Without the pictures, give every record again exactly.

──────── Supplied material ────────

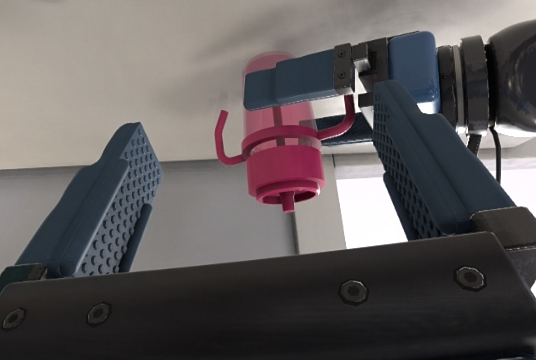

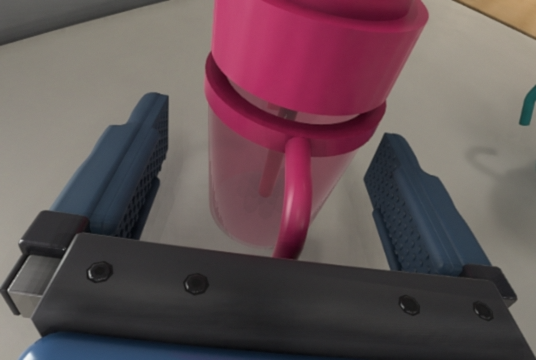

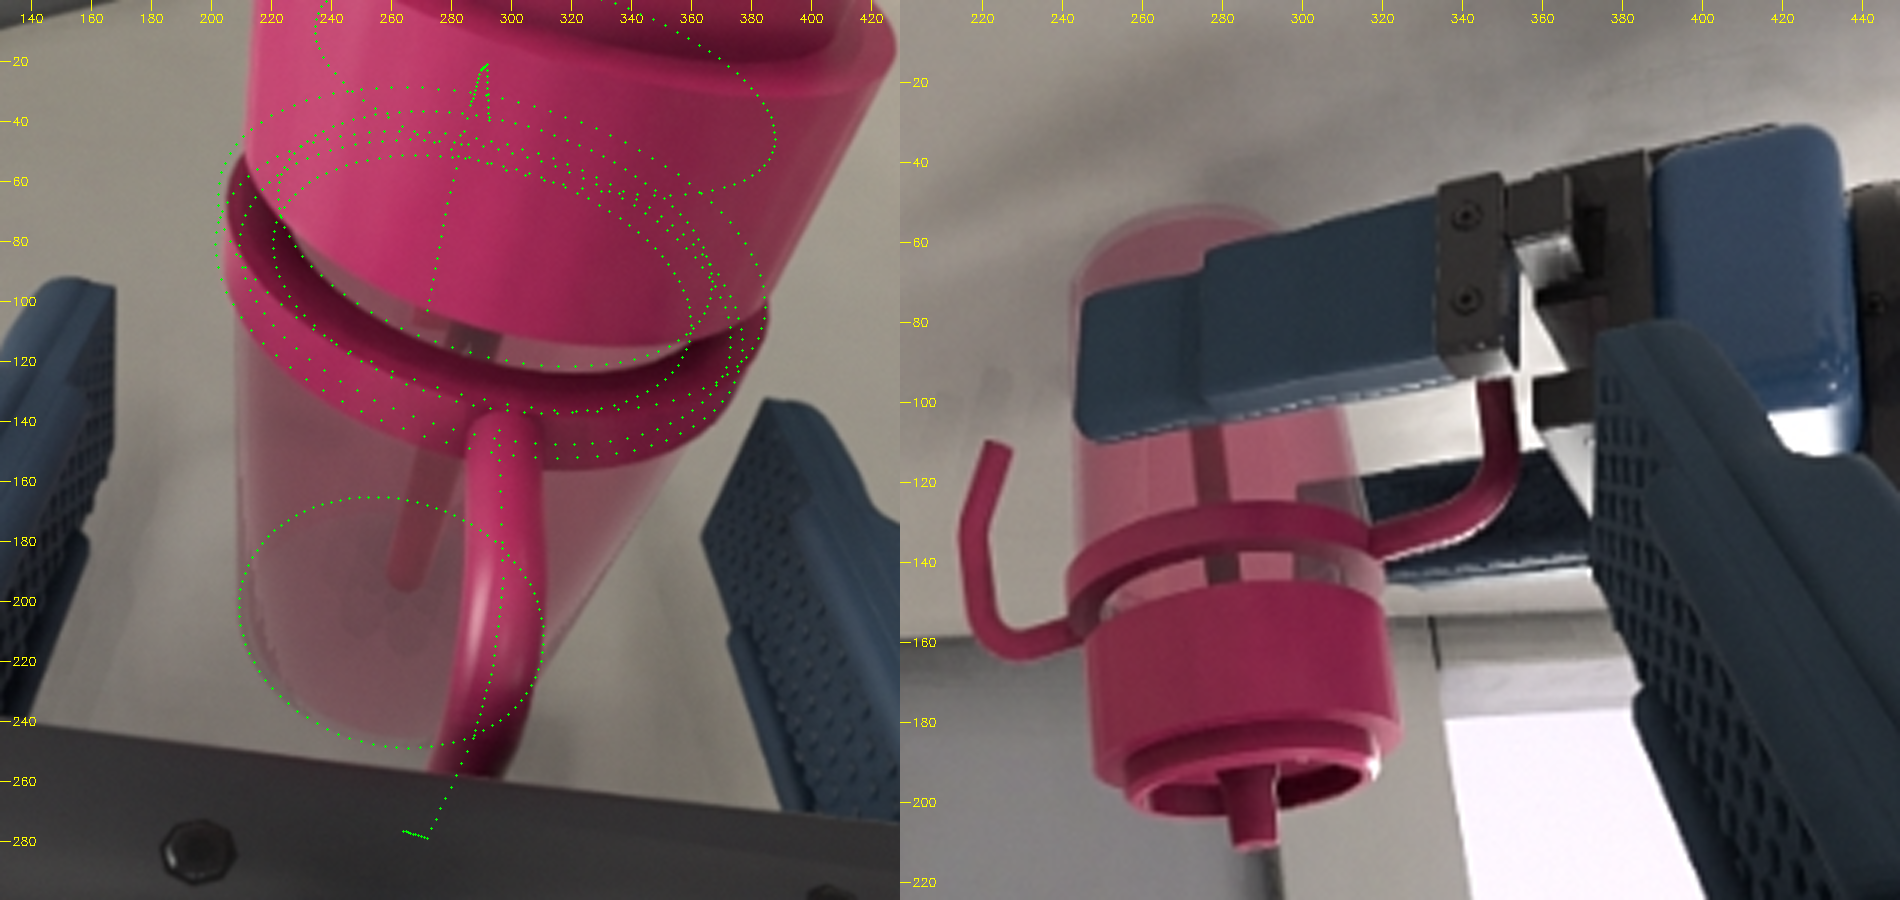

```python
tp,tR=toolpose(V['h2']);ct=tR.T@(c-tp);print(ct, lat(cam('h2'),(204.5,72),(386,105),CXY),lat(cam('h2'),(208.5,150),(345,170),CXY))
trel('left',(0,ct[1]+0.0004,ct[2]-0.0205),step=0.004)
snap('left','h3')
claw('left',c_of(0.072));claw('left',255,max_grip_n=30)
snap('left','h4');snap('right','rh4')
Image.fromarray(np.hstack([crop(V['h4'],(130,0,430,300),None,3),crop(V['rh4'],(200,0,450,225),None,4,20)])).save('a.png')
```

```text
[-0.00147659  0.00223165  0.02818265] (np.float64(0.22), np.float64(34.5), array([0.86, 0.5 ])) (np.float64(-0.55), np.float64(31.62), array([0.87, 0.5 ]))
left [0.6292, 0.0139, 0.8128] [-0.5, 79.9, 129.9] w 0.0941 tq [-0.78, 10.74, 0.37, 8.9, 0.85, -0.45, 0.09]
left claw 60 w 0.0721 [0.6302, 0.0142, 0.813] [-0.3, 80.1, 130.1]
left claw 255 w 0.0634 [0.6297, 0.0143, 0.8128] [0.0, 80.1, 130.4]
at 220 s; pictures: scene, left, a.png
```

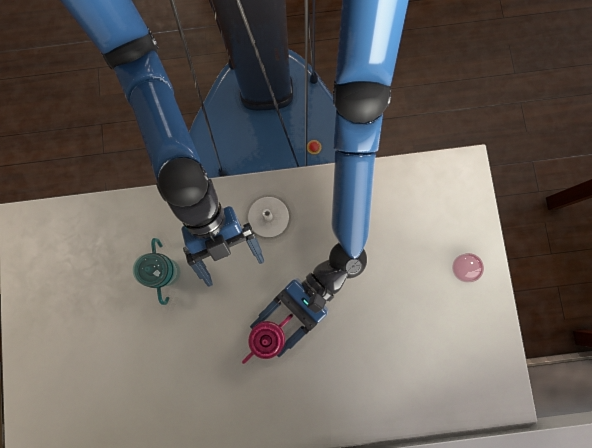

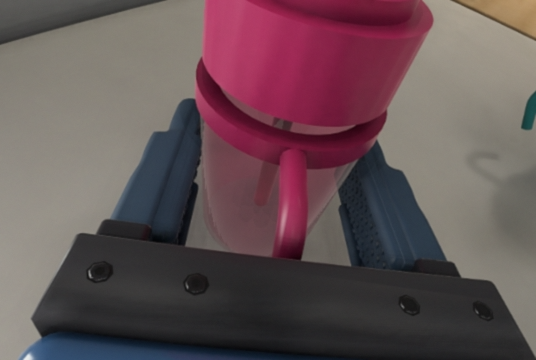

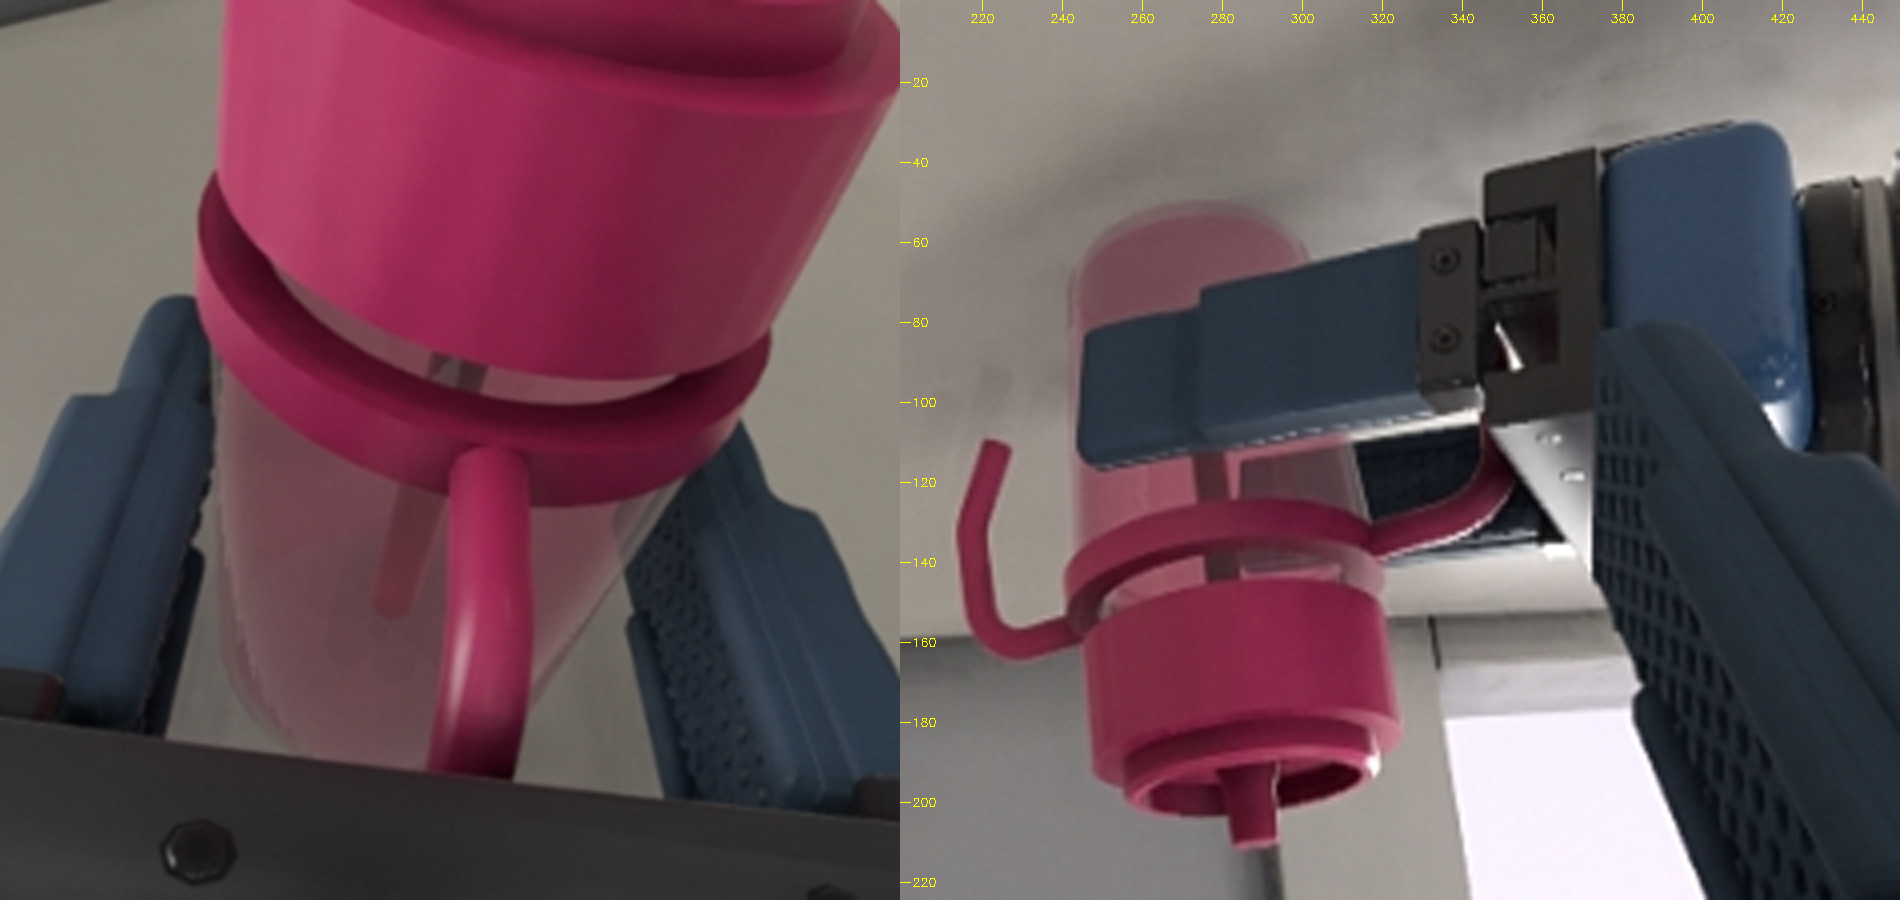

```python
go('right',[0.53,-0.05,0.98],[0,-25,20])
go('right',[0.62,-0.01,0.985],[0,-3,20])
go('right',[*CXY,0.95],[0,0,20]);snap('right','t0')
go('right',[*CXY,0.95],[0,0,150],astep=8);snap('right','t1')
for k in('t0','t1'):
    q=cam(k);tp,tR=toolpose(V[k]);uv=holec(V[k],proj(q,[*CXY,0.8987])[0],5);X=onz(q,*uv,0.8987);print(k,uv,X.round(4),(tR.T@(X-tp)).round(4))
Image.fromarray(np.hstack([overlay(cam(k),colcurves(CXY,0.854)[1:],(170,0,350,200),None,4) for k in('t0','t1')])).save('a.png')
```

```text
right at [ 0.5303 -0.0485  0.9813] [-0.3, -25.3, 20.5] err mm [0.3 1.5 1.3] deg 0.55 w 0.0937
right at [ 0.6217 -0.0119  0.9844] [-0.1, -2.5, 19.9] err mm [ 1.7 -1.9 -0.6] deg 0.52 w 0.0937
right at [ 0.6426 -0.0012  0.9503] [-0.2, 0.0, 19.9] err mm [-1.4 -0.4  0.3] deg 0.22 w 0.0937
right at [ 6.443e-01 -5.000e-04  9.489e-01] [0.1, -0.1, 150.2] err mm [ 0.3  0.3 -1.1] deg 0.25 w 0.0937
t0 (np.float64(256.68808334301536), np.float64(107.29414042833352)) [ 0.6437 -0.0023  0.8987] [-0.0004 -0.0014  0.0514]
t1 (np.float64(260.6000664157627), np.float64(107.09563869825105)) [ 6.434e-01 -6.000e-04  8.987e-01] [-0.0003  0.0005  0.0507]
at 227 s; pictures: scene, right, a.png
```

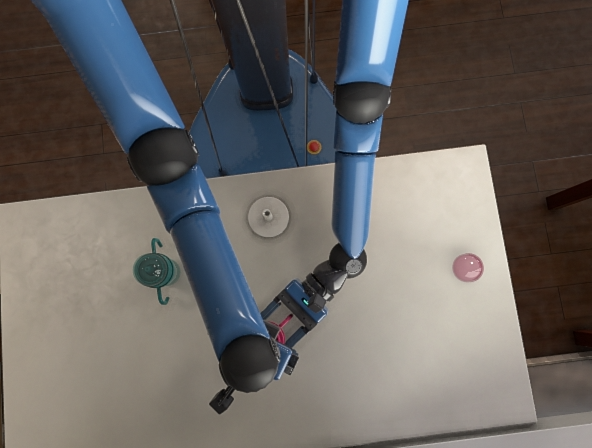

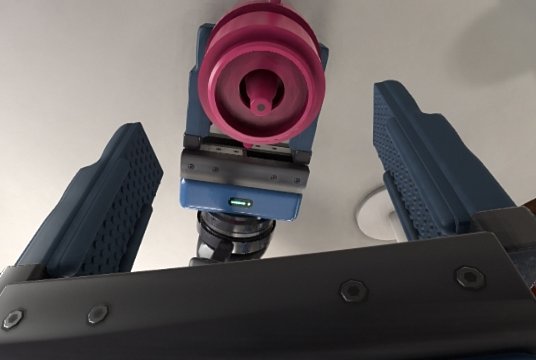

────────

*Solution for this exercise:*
```python
tp,tR=toolpose(V['h2']);ct=tR.T@(c-tp);print(ct, lat(cam('h2'),(204.5,72),(386,105),CXY),lat(cam('h2'),(208.5,150),(345,170),CXY))
trel('left',(0,ct[1]+0.0004,ct[2]-0.0205),step=0.004)
snap('left','h3')
claw('left',c_of(0.072));claw('left',255,max_grip_n=30)
snap('left','h4');snap('right','rh4')
Image.fromarray(np.hstack([crop(V['h4'],(130,0,430,300),None,3),crop(V['rh4'],(200,0,450,225),None,4,20)])).save('a.png')
```

```text
[-0.00147659  0.00223165  0.02818265] (np.float64(0.22), np.float64(34.5), array([0.86, 0.5 ])) (np.float64(-0.55), np.float64(31.62), array([0.87, 0.5 ]))
left [0.6292, 0.0139, 0.8128] [-0.5, 79.9, 129.9] w 0.0941 tq [-0.78, 10.74, 0.37, 8.9, 0.85, -0.45, 0.09]
left claw 60 w 0.0721 [0.6302, 0.0142, 0.813] [-0.3, 80.1, 130.1]
left claw 255 w 0.0634 [0.6297, 0.0143, 0.8128] [0.0, 80.1, 130.4]
at 220 s; pictures: scene, left, a.png
```




```python
go('right',[0.53,-0.05,0.98],[0,-25,20])
go('right',[0.62,-0.01,0.985],[0,-3,20])
go('right',[*CXY,0.95],[0,0,20]);snap('right','t0')
go('right',[*CXY,0.95],[0,0,150],astep=8);snap('right','t1')
for k in('t0','t1'):
    q=cam(k);tp,tR=toolpose(V[k]);uv=holec(V[k],proj(q,[*CXY,0.8987])[0],5);X=onz(q,*uv,0.8987);print(k,uv,X.round(4),(tR.T@(X-tp)).round(4))
Image.fromarray(np.hstack([overlay(cam(k),colcurves(CXY,0.854)[1:],(170,0,350,200),None,4) for k in('t0','t1')])).save('a.png')
```

```text
right at [ 0.5303 -0.0485  0.9813] [-0.3, -25.3, 20.5] err mm [0.3 1.5 1.3] deg 0.55 w 0.0937
right at [ 0.6217 -0.0119  0.9844] [-0.1, -2.5, 19.9] err mm [ 1.7 -1.9 -0.6] deg 0.52 w 0.0937
right at [ 0.6426 -0.0012  0.9503] [-0.2, 0.0, 19.9] err mm [-1.4 -0.4  0.3] deg 0.22 w 0.0937
right at [ 6.443e-01 -5.000e-04  9.489e-01] [0.1, -0.1, 150.2] err mm [ 0.3  0.3 -1.1] deg 0.25 w 0.0937
t0 (np.float64(256.68808334301536), np.float64(107.29414042833352)) [ 0.6437 -0.0023  0.8987] [-0.0004 -0.0014  0.0514]
t1 (np.float64(260.6000664157627), np.float64(107.09563869825105)) [ 6.434e-01 -6.000e-04  8.987e-01] [-0.0003  0.0005  0.0507]
at 227 s; pictures: scene, right, a.png
```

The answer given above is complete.